Chapter Thirteen

281 19 297
                                    

Lucy coaxed Jill to her feet, eyes vacant, unresponsive when she murmured that moving would be better than wallowing here. 

Perhaps she needn't even have bothered, because the girl put up no resistance when Lucy took her hand, now both caked with dried blood between their fingers that didn't belong to them, and followed Caspian into the darkness, leaving the single distant skylight behind as their eyes adjusted to the deep, cavernous tunnel.

For the first several minutes the muscles in Lucy's chest ached with apprehension, expecting Edmund to appear at any moment out of the pitch black, or whoever had sent the rope down here in the first place, but no sound reached her ears save for the muffled echo of their own footsteps, and slowly, at least marginally, she relaxed.

Every now and then a thin shaft of light pierced down through a crack in the ceiling, cutting through several dozen feet of rock to splash over rough, earthy walls more than wide enough for all three of them to walk abreast, though Lucy trailed slightly behind Caspian, and Jill trailed slightly behind Lucy.

But little by little these patches of light became fewer and further between, and Lucy realized with a faint chime of alarm that they seemed to be moving downhill.

The temperature dropped off dramatically from the sunbaked land above, too, and she zipped up the front of the jacket she'd left loose and open for the past several days of sweltering heat.

"Well," murmured Caspian. "That's no good."

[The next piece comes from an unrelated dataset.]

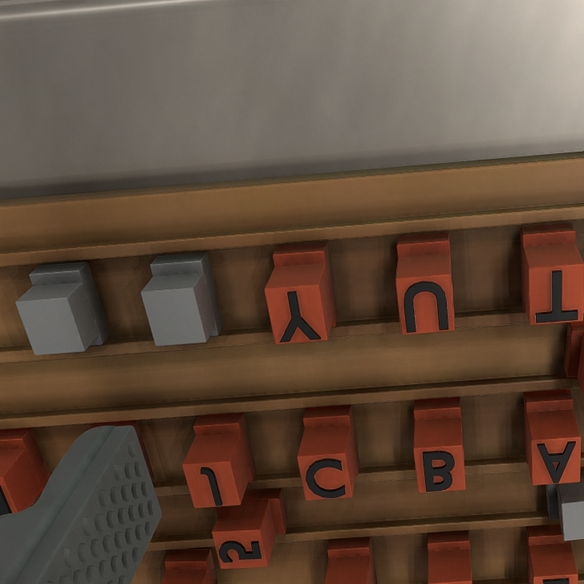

He stopped, boots scuffing on the stone, and she stopped beside him, blinking as the dim path ahead came into view.

Or rather, two paths.

The jagged rock wall split down the middle, two arched tunnels stretching off in different directions on either side, both too dark to see very far down.

"This isn't a way out," breathed Lucy. "We're just going deeper."

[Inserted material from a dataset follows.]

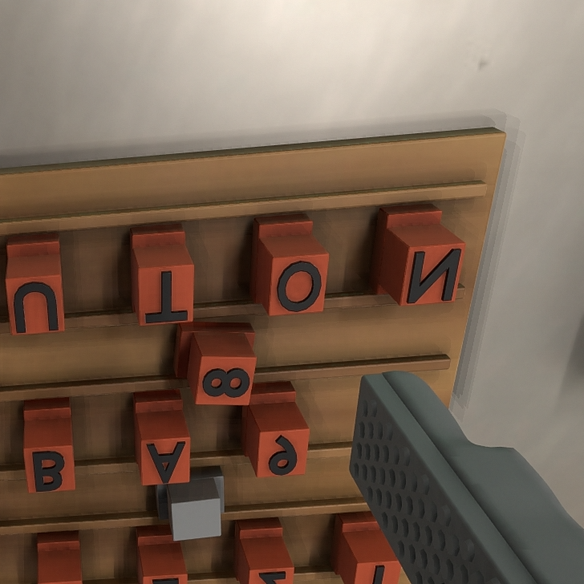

"I know," said Caspian, and his confirmation sent her stomach plummeting. "But who knows, maybe one of them goes back up."

"Or neither of them do."

He sighed. "Or neither of them do."

Lucy bit her lip, wondering for a moment if their skylight had really been so high up, if perhaps they could find a way to climb to it, or maybe Caspian could boost her up on his shoulders and she could try to reach—

But even as she thought of it, she knew it would never work.

"Which direction are we facing?" she asked, taking a breath and trying to think back to the way they'd come and where the tunnel had begun.

"East, I think." He glanced down at her, only the faintest outline of his face visible in the dark, but even without the usual expression cues, she knew he understood. "Are you sure?"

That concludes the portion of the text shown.